Toplumsal kargaşa, silah taşıma belgelerinin artmasına koşut, cinsel saldırılarla sürmekte, önü alınamayan siyasal karşıtlıklar ve çatışmalarla yoğunluğu ve ağırlığı artmaktadır. Hepimizin sorumlu olduğu durumlar giderek “ülke sorunu” düzeyine gelmektedir. Siyasal sorumluların sessiz ve ilgisiz kaldıkları yaşam koşulları, her gün yeni yaralarla kanamayı sürdürmektedir. Siyasal açılımlara koşut insanlık anlayış ve değerlerindeki durum, bir tür çöküşü anımsatmakta, eğitim kümesine dönüştürülen kimi öğretim yerlerindeki dinsel açılımlarla çocuklarımız yaşam gerçeklerinin dışına sürüklenmektedir. Her yeri ele geçiren siyasal iktidar sahipleri, tepkisiz toplumla yeni açılımlar peşindedir. İstanbul seçimini bahane edinerek yaptıkları konuşmalar, kurdukları ilişkiler tehlike çanlarının yeniden çaldığının kanıtıdır.

Güvenilecek organ ve birimin nerdeyse hiç kalmadığı bir ortamda “gidişin nereye olduğu” tartışması, kuşkularla kapsamını genişletmekte, özellikle “yargıya güvensizlik” geniş ve büyük bir alanda dillendirilmektedir. Toplum için en üzücü durumlardan biri budur.

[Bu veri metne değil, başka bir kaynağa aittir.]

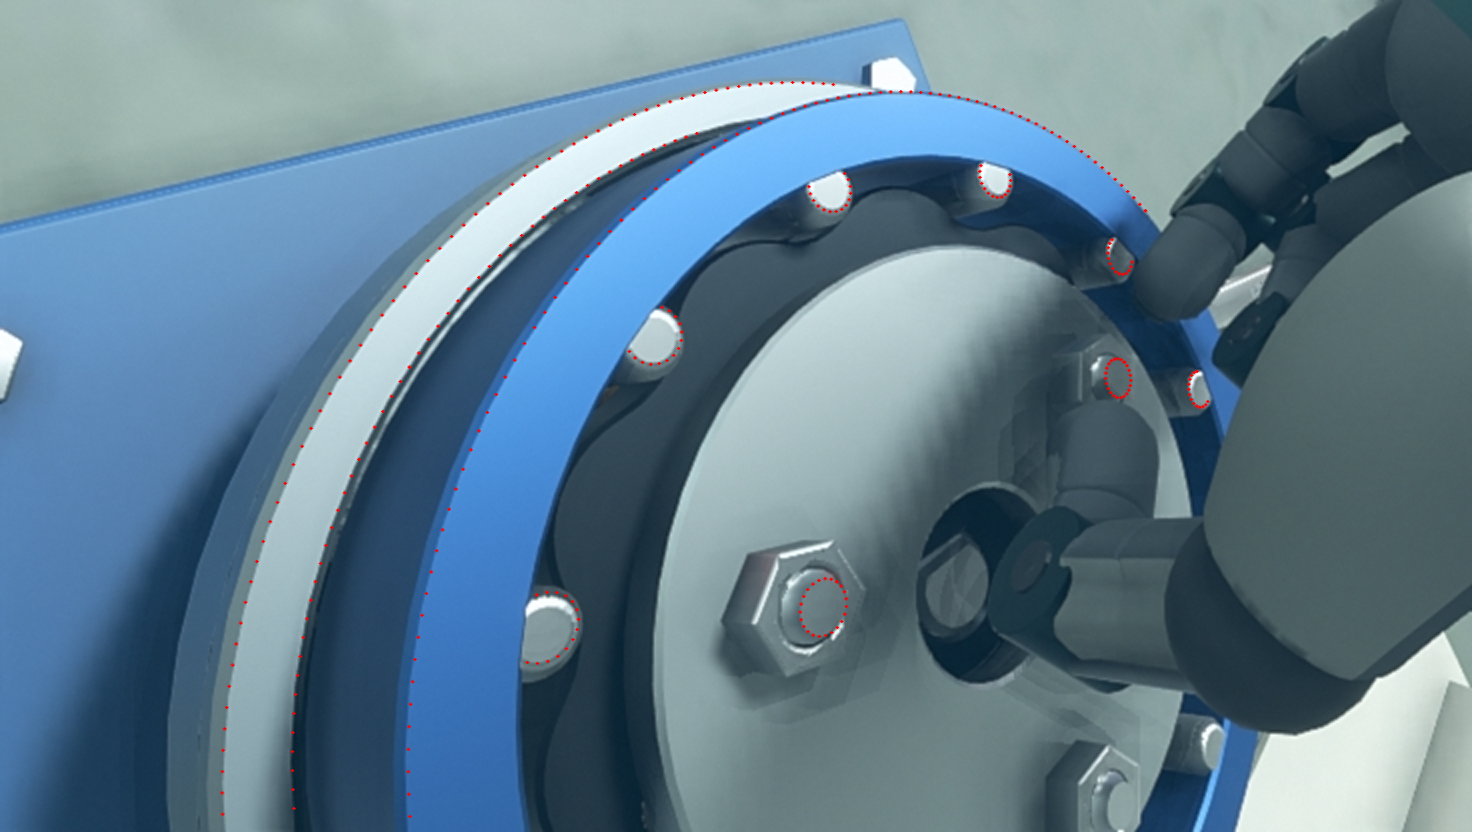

İktidar kaynaklı siyasetin dili de kirlenmekte, çirkinleşmekte sınır ve ölçü tanımamaktadır. Ayırma-kayırma artmış, “har vurup harman savunma” hız kazanmış, hesapsız-kitapsız giderler belirlenemez olmuş, saklı-gizli yapılanlar kuşkusu büyümüştür. Siyasal soyguncular, kapkaççılar ve şaklabanlar oyunlarını her alanda sergilemektedir. Kimi siyasetçilerde izlenen kişilik iflası, siyasal depoya dönüşen devlet kurumlarındaki bozulmanın nedenidir.

Adaletin dayanağı, hatta kaynağı olan hukuk, ulusal ve bilimsel güvencedir. Onun ışığında yaşamak ve yaşatmak, insanlığın yadsınmaz gerçeğidir. GERİSİ BOŞTUR.